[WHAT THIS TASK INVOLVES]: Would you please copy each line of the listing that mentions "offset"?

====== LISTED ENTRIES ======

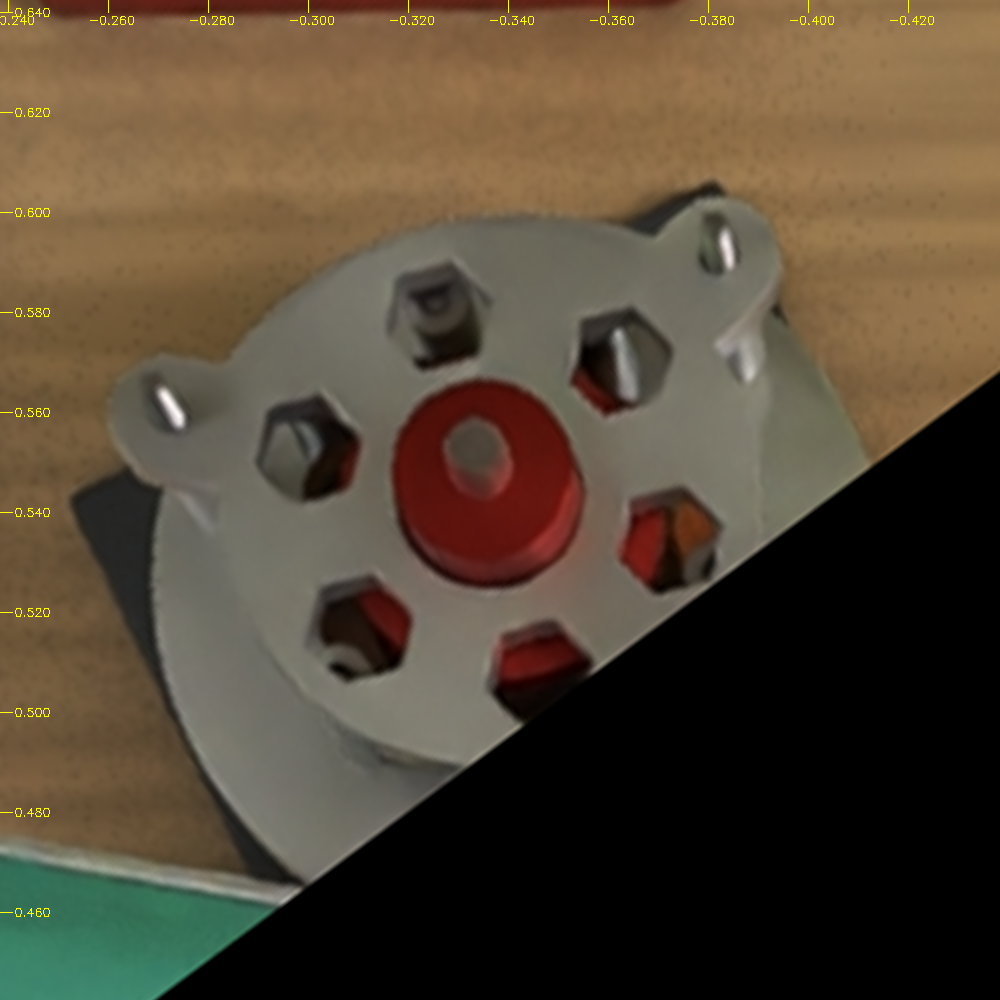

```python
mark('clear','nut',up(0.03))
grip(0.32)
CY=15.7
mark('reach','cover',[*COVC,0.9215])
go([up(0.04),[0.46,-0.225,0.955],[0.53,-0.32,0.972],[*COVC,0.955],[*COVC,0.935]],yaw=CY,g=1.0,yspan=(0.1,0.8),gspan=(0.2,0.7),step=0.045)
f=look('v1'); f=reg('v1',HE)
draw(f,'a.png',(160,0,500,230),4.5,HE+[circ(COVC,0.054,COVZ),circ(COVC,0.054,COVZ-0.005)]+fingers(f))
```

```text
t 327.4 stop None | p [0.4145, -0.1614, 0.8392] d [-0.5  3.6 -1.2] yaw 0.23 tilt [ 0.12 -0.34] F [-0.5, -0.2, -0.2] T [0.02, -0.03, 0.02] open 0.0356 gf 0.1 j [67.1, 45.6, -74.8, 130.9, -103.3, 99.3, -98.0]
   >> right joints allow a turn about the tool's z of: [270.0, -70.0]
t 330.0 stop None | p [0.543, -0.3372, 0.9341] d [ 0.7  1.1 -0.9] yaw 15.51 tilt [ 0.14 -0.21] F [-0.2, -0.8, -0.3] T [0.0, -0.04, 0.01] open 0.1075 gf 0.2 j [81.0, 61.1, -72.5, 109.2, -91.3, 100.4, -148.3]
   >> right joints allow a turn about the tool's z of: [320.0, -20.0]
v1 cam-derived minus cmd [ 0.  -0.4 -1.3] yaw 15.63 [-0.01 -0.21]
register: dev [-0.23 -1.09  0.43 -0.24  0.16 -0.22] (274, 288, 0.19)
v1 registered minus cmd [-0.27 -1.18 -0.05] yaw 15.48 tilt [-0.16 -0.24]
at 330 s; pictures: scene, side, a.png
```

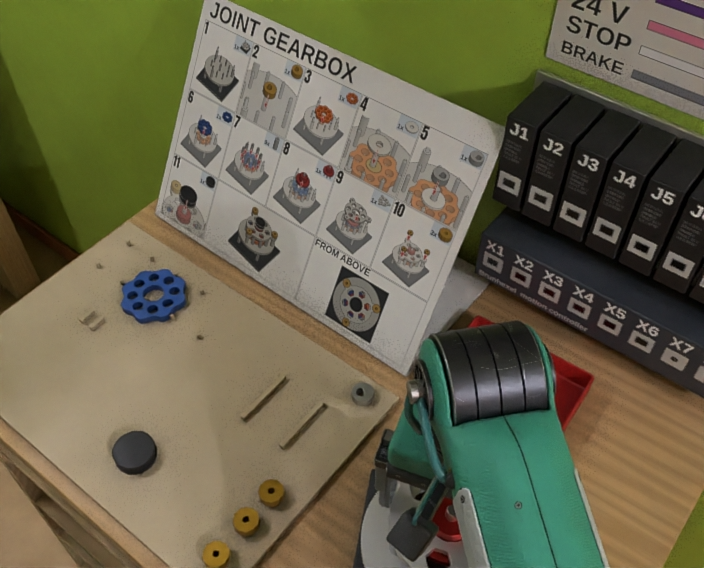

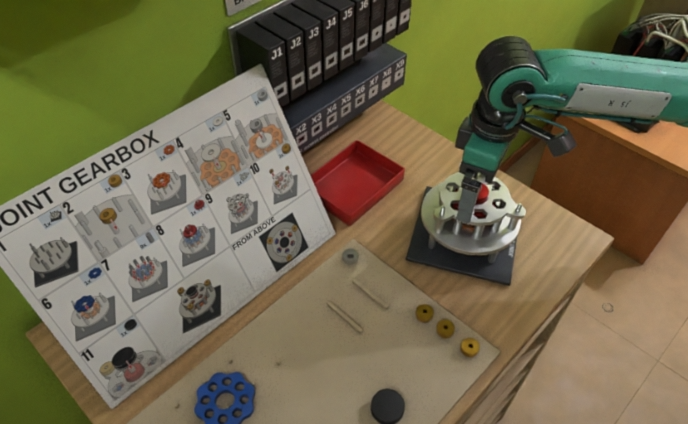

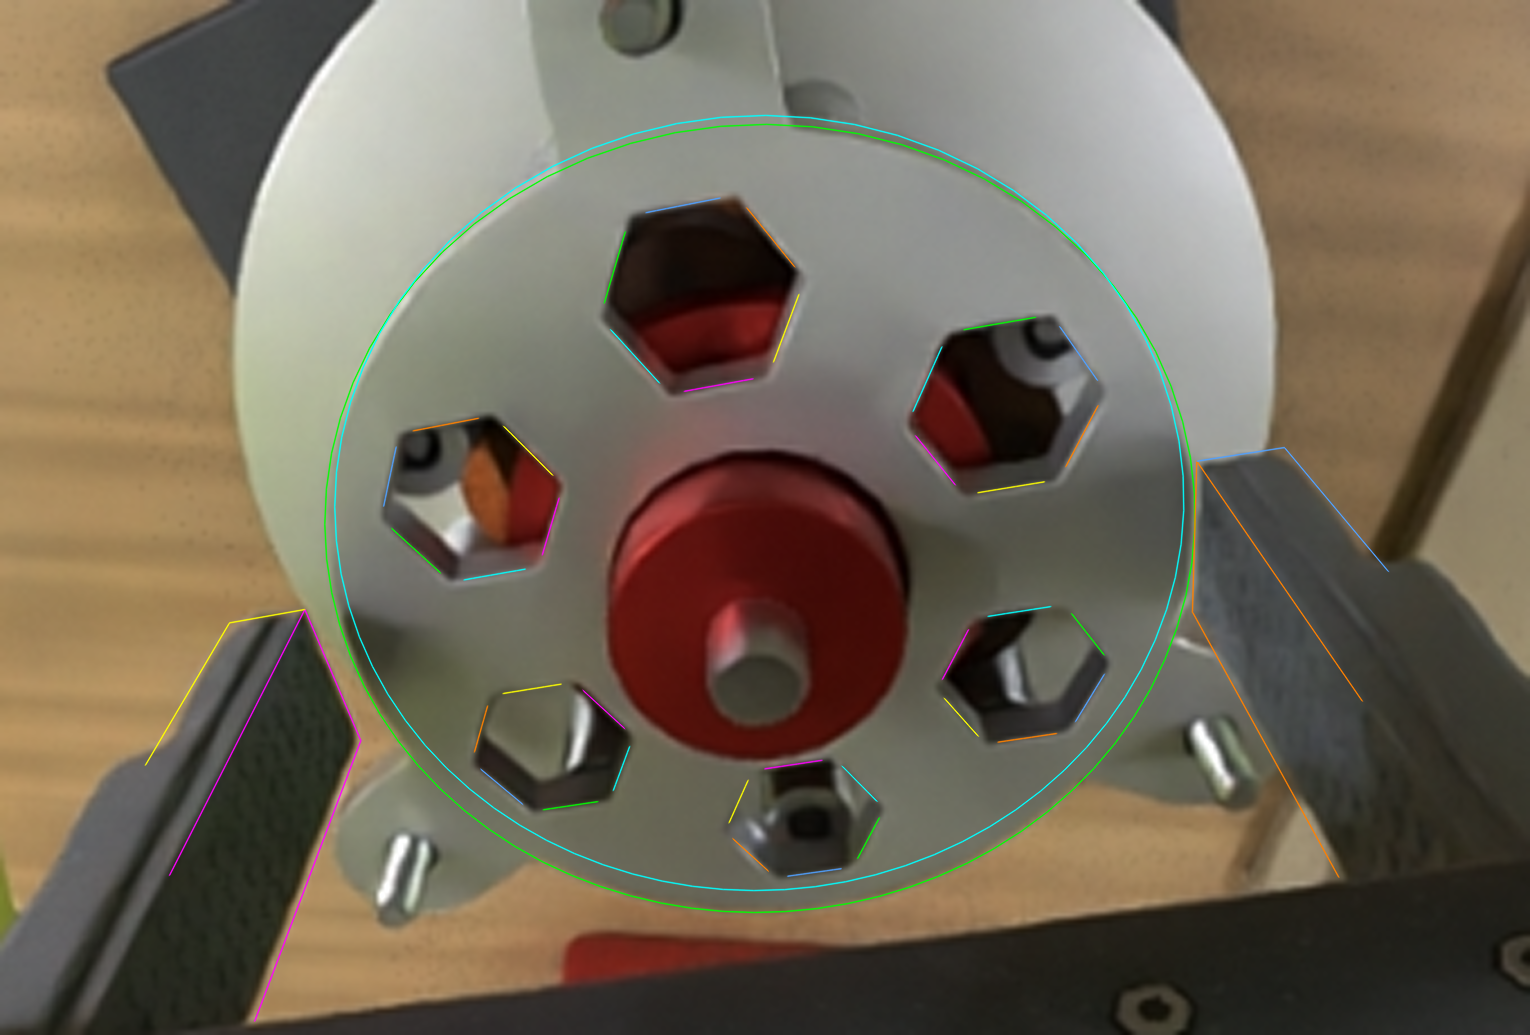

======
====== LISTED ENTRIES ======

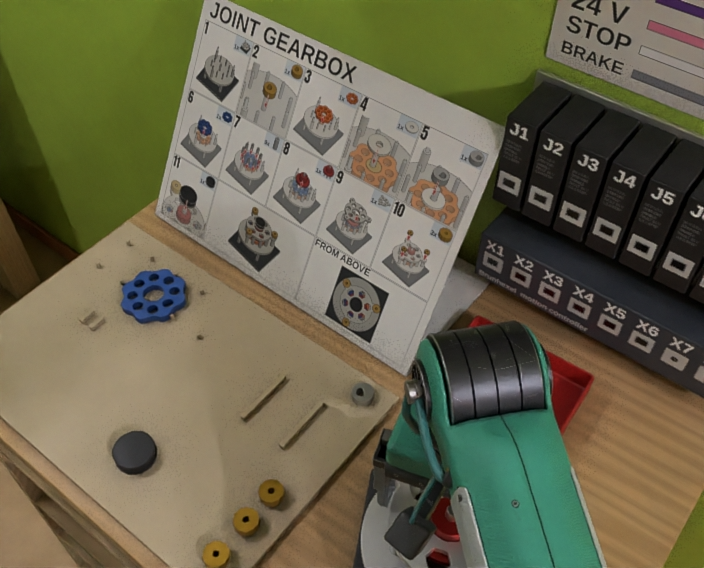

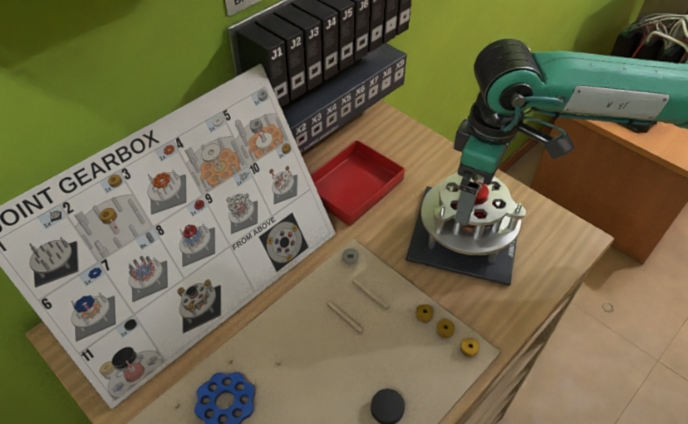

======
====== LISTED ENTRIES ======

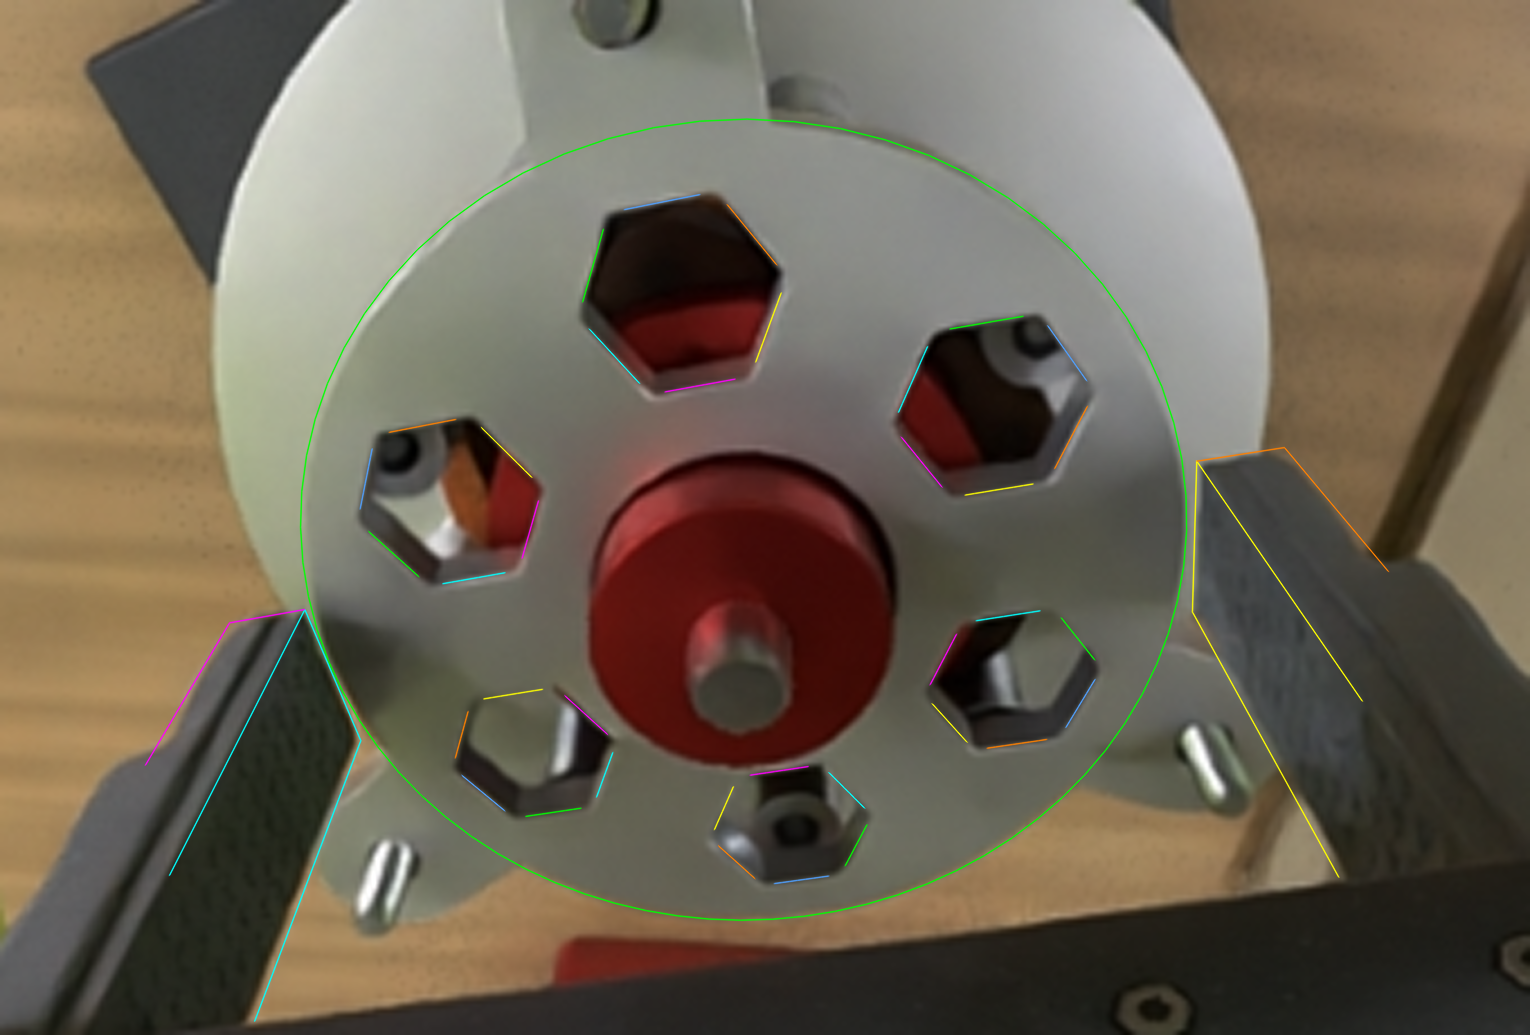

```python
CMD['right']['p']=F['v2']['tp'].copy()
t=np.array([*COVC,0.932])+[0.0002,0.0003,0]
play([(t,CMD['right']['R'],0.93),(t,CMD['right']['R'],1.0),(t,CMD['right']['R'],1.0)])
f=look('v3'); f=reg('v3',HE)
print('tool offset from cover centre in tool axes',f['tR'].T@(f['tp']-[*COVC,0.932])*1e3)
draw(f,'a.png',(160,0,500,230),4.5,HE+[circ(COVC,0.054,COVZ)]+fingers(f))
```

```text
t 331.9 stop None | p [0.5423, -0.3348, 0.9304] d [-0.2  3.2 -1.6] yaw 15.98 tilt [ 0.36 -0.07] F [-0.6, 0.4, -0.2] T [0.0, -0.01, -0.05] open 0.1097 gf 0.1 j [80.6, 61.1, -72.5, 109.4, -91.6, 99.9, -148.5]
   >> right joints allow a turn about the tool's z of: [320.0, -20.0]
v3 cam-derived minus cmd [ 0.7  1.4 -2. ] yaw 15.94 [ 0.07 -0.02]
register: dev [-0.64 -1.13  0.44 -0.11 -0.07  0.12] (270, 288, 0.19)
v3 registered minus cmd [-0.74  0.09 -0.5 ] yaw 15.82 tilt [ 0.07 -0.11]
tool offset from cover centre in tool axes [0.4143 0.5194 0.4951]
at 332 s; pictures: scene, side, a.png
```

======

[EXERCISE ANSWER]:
print('tool offset from cover centre in tool axes',f['tR'].T@(f['tp']-[*COVC,0.932])*1e3)
tool offset from cover centre in tool axes [0.4143 0.5194 0.4951]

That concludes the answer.